Do you remember how much fun you had making mud-pies as a child? Or the delight when you stumbled across a clutch of eggs in a little birds’ nest?
Today, little children are much less eager to venture outdoors than we were; after all there are so many exciting activities indoors from watching television to playing virtual games. In our technologically charged world it’s important that our little ones do not lose touch with the world outside. As parents and caregivers, it’s our responsibility to mindfully and consciously make sure that little children are continuously engaging in outdoor, nature-centric activities which help them establish a more secure sense of identity and develop empathy and resilience.
Little ones across Australia have been celebrating Nature Play Week, an initiative by the Kids in Nature Network. At Aurora Early Education, we’ve also been celebrating a Nature Week with songs, activities and stories that help our little ones understand and celebrate nature.Indeed, one of Aurora’s core values includes embracing all the elements of nature, earth, fire, water, air and space. Our learning environments and spaces are designed so that children can connect to the elements in nature.
As we count the days to Earth Day 2018, which we’ll celebrate this Sunday, there’s no better time to explore the importance of nature in little children’s lives.
Kids Do Better Outside
The Kids in Nature Network believes that kids do better outside. There’s a whole body of scientific study, theories from childcare experts and child psychologists which supports this belief; nature oriented play :
Empathy: Very often, when exploring nature, children will spot birds or small animals going about their day to day activities. Observing them will help them appreciate that animals too need to eat and care for their young. This will help develop your little one develop empathy.
Responsibility:Getting your child involved in an activity like gardening or caring for an animal will teach him or her a sense of responsibility, where they come to learn that they are responsible for the plants’ and animals’ well being.

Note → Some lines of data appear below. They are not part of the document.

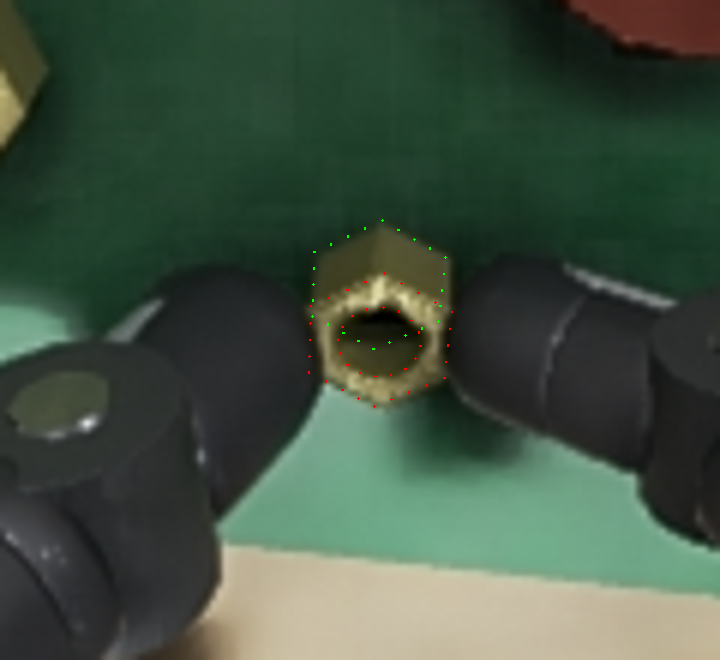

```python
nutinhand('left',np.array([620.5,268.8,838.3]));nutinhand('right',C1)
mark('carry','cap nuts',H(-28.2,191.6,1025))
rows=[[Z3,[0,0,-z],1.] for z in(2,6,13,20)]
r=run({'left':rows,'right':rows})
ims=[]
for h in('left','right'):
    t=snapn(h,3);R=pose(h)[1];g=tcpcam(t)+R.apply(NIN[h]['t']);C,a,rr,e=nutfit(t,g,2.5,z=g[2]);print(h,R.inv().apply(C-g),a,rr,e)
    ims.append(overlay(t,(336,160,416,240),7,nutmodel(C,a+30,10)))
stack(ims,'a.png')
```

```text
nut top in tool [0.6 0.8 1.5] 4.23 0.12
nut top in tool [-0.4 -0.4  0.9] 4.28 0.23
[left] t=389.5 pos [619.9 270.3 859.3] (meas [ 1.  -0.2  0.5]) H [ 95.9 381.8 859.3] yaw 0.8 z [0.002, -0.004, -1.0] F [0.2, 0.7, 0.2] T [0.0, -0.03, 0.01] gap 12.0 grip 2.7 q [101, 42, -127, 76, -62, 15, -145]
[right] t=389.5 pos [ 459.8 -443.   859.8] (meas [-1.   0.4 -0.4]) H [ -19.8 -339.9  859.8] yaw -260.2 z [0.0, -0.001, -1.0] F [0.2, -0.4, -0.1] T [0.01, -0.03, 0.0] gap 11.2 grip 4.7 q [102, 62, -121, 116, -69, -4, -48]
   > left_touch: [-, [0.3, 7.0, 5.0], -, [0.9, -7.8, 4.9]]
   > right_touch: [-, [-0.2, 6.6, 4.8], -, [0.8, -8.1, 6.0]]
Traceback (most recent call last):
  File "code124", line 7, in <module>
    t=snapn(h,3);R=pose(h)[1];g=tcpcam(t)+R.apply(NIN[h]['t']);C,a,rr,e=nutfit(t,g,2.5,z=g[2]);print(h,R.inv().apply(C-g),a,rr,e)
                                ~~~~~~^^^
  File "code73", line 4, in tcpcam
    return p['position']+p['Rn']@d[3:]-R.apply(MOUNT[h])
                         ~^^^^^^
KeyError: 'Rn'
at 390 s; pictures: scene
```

Socialisation: Outdoor and nature play fosters more meaningful relationships between children as well as children and adults. As they all explore the natural world together, they share their knowledge and skills to accomplish different tasks such as climbing a hill or spotting a particular type of bird. Natural settings encourage both adults and children to relax, leading to more meaningful interactions.
Strengthens Immunity:While many parents are fearful of allowing their children to play with dirt in case they fall ill, medical researchers like T. Haahtela argue that exposure to soil, sand and other elements can help build a child’s immunity; contact with harmless microbes can help build their resistance against disease.
Physical Benefits: Most outdoor activities involve moving around; children may want to climb a tree, run up a hill or chase a rabbit as it runs across a field. All of these activities strengthen muscles, bones, control weight and stimulate the release of endorphins which helps makes children happier.
Connections: As children play with twigs or see fruit growing on trees, they come to understand the importance of nature in our day to day lives; it supplies us with food and resources to make us more comfortable. Through this, their desire to nurture and protect the environment is strengthened.
Sparks curiosity: Social ecologist Stephen Kellert has suggested that playing outside involves seeing many unexpected sights from birds flying across the sky to leaves falling. Each of these events stimulates a child’s curiosity, encouraging them to ask ‘Why’ and ‘How’ questions. This in turn facilitates cognitive growth.
Day to day Nature Play
Our busy days and schedules don’t allow us to take our children to national parks or beaches everyday after week, but nature play doesn’t only happen in The Great Outdoors. With a few materials you can transform your backyard into a stimulating natural environment. Don’t have a backyard? Even a kitchen ledge with a few plants can do the trick. Here are a few ides:
A small garden: Starting a small patch of garden in your backyard will allow your child to take part in gardening, shovelling and maintaining it. Growing low-maintenance vegetables like carrots or green beans will allow you to teach your child about where food comes from. If you don’t have a backyard, growing herbs in pots on a sunny window sill is an alternative.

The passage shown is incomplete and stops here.